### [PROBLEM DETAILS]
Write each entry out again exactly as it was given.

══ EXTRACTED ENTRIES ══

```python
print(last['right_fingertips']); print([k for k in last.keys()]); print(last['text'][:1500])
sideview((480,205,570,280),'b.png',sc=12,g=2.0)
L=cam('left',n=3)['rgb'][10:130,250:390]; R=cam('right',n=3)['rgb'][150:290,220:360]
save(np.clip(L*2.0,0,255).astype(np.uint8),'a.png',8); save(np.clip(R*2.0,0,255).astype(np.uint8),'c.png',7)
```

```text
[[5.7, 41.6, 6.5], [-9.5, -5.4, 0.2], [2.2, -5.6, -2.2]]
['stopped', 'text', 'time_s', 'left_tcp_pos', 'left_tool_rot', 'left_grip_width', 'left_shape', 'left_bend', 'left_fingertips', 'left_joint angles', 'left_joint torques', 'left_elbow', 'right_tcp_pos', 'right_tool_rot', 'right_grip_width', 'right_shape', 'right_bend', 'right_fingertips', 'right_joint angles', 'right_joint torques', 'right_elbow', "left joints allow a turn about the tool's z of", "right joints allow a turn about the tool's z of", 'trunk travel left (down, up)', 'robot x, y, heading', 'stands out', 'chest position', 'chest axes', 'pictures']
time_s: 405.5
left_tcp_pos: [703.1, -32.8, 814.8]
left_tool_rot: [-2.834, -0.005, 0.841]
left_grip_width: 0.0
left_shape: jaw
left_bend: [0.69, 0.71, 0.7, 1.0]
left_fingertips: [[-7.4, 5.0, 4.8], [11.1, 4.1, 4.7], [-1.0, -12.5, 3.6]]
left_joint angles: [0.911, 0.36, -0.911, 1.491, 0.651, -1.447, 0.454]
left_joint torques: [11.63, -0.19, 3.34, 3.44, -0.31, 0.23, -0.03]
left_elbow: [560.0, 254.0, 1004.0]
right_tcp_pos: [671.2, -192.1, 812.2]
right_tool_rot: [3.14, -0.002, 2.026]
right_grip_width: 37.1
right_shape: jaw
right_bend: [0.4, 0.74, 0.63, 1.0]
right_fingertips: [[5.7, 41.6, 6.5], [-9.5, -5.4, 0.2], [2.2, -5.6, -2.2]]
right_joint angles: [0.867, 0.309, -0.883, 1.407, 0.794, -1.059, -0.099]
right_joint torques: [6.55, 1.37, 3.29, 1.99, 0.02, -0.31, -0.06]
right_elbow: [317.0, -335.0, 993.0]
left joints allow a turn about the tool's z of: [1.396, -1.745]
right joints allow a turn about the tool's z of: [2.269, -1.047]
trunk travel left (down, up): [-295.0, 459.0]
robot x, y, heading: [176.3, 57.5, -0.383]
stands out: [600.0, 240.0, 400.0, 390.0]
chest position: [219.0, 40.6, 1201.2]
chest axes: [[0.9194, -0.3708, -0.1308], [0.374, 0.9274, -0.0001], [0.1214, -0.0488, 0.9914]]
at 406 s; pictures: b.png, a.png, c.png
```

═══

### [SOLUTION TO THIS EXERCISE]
```python
print(last['right_fingertips']); print([k for k in last.keys()]); print(last['text'][:1500])
sideview((480,205,570,280),'b.png',sc=12,g=2.0)
L=cam('left',n=3)['rgb'][10:130,250:390]; R=cam('right',n=3)['rgb'][150:290,220:360]
save(np.clip(L*2.0,0,255).astype(np.uint8),'a.png',8); save(np.clip(R*2.0,0,255).astype(np.uint8),'c.png',7)
```

```text
[[5.7, 41.6, 6.5], [-9.5, -5.4, 0.2], [2.2, -5.6, -2.2]]
['stopped', 'text', 'time_s', 'left_tcp_pos', 'left_tool_rot', 'left_grip_width', 'left_shape', 'left_bend', 'left_fingertips', 'left_joint angles', 'left_joint torques', 'left_elbow', 'right_tcp_pos', 'right_tool_rot', 'right_grip_width', 'right_shape', 'right_bend', 'right_fingertips', 'right_joint angles', 'right_joint torques', 'right_elbow', "left joints allow a turn about the tool's z of", "right joints allow a turn about the tool's z of", 'trunk travel left (down, up)', 'robot x, y, heading', 'stands out', 'chest position', 'chest axes', 'pictures']
time_s: 405.5
left_tcp_pos: [703.1, -32.8, 814.8]
left_tool_rot: [-2.834, -0.005, 0.841]
left_grip_width: 0.0
left_shape: jaw
left_bend: [0.69, 0.71, 0.7, 1.0]
left_fingertips: [[-7.4, 5.0, 4.8], [11.1, 4.1, 4.7], [-1.0, -12.5, 3.6]]
left_joint angles: [0.911, 0.36, -0.911, 1.491, 0.651, -1.447, 0.454]
left_joint torques: [11.63, -0.19, 3.34, 3.44, -0.31, 0.23, -0.03]
left_elbow: [560.0, 254.0, 1004.0]
right_tcp_pos: [671.2, -192.1, 812.2]
right_tool_rot: [3.14, -0.002, 2.026]
right_grip_width: 37.1
right_shape: jaw
right_bend: [0.4, 0.74, 0.63, 1.0]
right_fingertips: [[5.7, 41.6, 6.5], [-9.5, -5.4, 0.2], [2.2, -5.6, -2.2]]
right_joint angles: [0.867, 0.309, -0.883, 1.407, 0.794, -1.059, -0.099]
right_joint torques: [6.55, 1.37, 3.29, 1.99, 0.02, -0.31, -0.06]
right_elbow: [317.0, -335.0, 993.0]
left joints allow a turn about the tool's z of: [1.396, -1.745]
right joints allow a turn about the tool's z of: [2.269, -1.047]
trunk travel left (down, up): [-295.0, 459.0]
robot x, y, heading: [176.3, 57.5, -0.383]
stands out: [600.0, 240.0, 400.0, 390.0]
chest position: [219.0, 40.6, 1201.2]
chest axes: [[0.9194, -0.3708, -0.1308], [0.374, 0.9274, -0.0001], [0.1214, -0.0488, 0.9914]]
at 406 s; pictures: b.png, a.png, c.png
```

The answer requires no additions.